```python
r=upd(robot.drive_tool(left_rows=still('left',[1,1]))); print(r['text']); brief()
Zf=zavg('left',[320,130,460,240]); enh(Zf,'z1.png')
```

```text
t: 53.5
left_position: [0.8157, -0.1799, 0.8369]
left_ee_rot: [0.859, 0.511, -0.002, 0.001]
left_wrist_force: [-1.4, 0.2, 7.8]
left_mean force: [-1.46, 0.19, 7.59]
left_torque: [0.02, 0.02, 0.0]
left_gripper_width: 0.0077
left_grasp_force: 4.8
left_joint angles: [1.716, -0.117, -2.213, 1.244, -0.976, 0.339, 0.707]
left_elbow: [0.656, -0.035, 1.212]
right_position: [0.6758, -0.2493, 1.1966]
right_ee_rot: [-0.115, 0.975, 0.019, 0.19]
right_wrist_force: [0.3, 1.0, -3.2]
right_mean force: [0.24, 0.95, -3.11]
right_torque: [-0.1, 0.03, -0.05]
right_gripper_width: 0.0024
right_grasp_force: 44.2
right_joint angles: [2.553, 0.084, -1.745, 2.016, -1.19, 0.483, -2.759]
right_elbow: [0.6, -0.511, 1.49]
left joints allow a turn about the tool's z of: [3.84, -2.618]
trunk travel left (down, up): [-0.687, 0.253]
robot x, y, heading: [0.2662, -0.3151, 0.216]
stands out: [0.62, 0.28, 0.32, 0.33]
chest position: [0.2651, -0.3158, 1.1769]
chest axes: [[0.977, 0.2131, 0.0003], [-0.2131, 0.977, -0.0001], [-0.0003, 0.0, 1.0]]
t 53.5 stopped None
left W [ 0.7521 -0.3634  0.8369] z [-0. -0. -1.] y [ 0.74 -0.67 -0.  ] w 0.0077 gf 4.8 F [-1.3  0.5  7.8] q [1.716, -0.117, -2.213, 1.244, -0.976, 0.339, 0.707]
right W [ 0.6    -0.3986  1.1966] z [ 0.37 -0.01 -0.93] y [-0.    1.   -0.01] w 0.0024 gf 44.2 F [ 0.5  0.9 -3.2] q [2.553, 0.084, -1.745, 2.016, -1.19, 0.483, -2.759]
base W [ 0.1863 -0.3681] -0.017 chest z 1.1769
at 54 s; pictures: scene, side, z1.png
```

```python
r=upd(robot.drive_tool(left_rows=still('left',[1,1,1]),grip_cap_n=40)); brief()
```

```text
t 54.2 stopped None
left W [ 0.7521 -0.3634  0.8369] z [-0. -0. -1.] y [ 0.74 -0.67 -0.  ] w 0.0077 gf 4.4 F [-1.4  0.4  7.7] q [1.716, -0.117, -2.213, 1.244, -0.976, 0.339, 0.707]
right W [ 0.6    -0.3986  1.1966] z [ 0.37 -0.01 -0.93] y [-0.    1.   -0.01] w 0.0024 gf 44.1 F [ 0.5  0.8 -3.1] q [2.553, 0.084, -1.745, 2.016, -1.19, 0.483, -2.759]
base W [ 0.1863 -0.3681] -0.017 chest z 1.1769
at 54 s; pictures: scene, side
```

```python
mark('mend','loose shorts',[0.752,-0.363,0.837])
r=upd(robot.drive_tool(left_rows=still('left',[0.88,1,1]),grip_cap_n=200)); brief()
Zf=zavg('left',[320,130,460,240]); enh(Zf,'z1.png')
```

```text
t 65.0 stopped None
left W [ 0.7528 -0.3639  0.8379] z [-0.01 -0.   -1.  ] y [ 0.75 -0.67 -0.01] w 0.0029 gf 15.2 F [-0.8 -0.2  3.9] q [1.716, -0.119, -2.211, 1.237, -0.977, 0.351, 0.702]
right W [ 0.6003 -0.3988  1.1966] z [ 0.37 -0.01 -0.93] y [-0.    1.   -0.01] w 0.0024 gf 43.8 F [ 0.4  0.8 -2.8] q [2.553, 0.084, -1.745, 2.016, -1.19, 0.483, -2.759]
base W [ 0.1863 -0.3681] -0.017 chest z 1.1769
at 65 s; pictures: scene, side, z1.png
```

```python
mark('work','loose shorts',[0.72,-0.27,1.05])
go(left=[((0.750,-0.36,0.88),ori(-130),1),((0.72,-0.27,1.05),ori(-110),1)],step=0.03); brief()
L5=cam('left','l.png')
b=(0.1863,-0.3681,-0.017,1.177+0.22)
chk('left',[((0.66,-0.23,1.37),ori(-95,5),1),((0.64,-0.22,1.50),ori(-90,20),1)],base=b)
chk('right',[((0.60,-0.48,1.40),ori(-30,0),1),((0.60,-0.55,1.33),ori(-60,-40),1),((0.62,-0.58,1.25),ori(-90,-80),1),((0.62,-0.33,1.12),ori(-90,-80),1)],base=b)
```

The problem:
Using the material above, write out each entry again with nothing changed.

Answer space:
```python
r=upd(robot.drive_tool(left_rows=still('left',[1,1]))); print(r['text']); brief()
Zf=zavg('left',[320,130,460,240]); enh(Zf,'z1.png')
```

```text
t: 53.5
left_position: [0.8157, -0.1799, 0.8369]
left_ee_rot: [0.859, 0.511, -0.002, 0.001]
left_wrist_force: [-1.4, 0.2, 7.8]
left_mean force: [-1.46, 0.19, 7.59]
left_torque: [0.02, 0.02, 0.0]
left_gripper_width: 0.0077
left_grasp_force: 4.8
left_joint angles: [1.716, -0.117, -2.213, 1.244, -0.976, 0.339, 0.707]
left_elbow: [0.656, -0.035, 1.212]
right_position: [0.6758, -0.2493, 1.1966]
right_ee_rot: [-0.115, 0.975, 0.019, 0.19]
right_wrist_force: [0.3, 1.0, -3.2]
right_mean force: [0.24, 0.95, -3.11]
right_torque: [-0.1, 0.03, -0.05]
right_gripper_width: 0.0024
right_grasp_force: 44.2
right_joint angles: [2.553, 0.084, -1.745, 2.016, -1.19, 0.483, -2.759]
right_elbow: [0.6, -0.511, 1.49]
left joints allow a turn about the tool's z of: [3.84, -2.618]
trunk travel left (down, up): [-0.687, 0.253]
robot x, y, heading: [0.2662, -0.3151, 0.216]
stands out: [0.62, 0.28, 0.32, 0.33]
chest position: [0.2651, -0.3158, 1.1769]
chest axes: [[0.977, 0.2131, 0.0003], [-0.2131, 0.977, -0.0001], [-0.0003, 0.0, 1.0]]
t 53.5 stopped None
left W [ 0.7521 -0.3634  0.8369] z [-0. -0. -1.] y [ 0.74 -0.67 -0.  ] w 0.0077 gf 4.8 F [-1.3  0.5  7.8] q [1.716, -0.117, -2.213, 1.244, -0.976, 0.339, 0.707]
right W [ 0.6    -0.3986  1.1966] z [ 0.37 -0.01 -0.93] y [-0.    1.   -0.01] w 0.0024 gf 44.2 F [ 0.5  0.9 -3.2] q [2.553, 0.084, -1.745, 2.016, -1.19, 0.483, -2.759]
base W [ 0.1863 -0.3681] -0.017 chest z 1.1769
at 54 s; pictures: scene, side, z1.png
```

```python
r=upd(robot.drive_tool(left_rows=still('left',[1,1,1]),grip_cap_n=40)); brief()
```

```text
t 54.2 stopped None
left W [ 0.7521 -0.3634  0.8369] z [-0. -0. -1.] y [ 0.74 -0.67 -0.  ] w 0.0077 gf 4.4 F [-1.4  0.4  7.7] q [1.716, -0.117, -2.213, 1.244, -0.976, 0.339, 0.707]
right W [ 0.6    -0.3986  1.1966] z [ 0.37 -0.01 -0.93] y [-0.    1.   -0.01] w 0.0024 gf 44.1 F [ 0.5  0.8 -3.1] q [2.553, 0.084, -1.745, 2.016, -1.19, 0.483, -2.759]
base W [ 0.1863 -0.3681] -0.017 chest z 1.1769
at 54 s; pictures: scene, side
```

```python
mark('mend','loose shorts',[0.752,-0.363,0.837])
r=upd(robot.drive_tool(left_rows=still('left',[0.88,1,1]),grip_cap_n=200)); brief()
Zf=zavg('left',[320,130,460,240]); enh(Zf,'z1.png')
```

```text
t 65.0 stopped None
left W [ 0.7528 -0.3639  0.8379] z [-0.01 -0.   -1.  ] y [ 0.75 -0.67 -0.01] w 0.0029 gf 15.2 F [-0.8 -0.2  3.9] q [1.716, -0.119, -2.211, 1.237, -0.977, 0.351, 0.702]
right W [ 0.6003 -0.3988  1.1966] z [ 0.37 -0.01 -0.93] y [-0.    1.   -0.01] w 0.0024 gf 43.8 F [ 0.4  0.8 -2.8] q [2.553, 0.084, -1.745, 2.016, -1.19, 0.483, -2.759]
base W [ 0.1863 -0.3681] -0.017 chest z 1.1769
at 65 s; pictures: scene, side, z1.png
```

```python
mark('work','loose shorts',[0.72,-0.27,1.05])
go(left=[((0.750,-0.36,0.88),ori(-130),1),((0.72,-0.27,1.05),ori(-110),1)],step=0.03); brief()
L5=cam('left','l.png')
b=(0.1863,-0.3681,-0.017,1.177+0.22)
chk('left',[((0.66,-0.23,1.37),ori(-95,5),1),((0.64,-0.22,1.50),ori(-90,20),1)],base=b)
chk('right',[((0.60,-0.48,1.40),ori(-30,0),1),((0.60,-0.55,1.33),ori(-60,-40),1),((0.62,-0.58,1.25),ori(-90,-80),1),((0.62,-0.33,1.12),ori(-90,-80),1)],base=b)
```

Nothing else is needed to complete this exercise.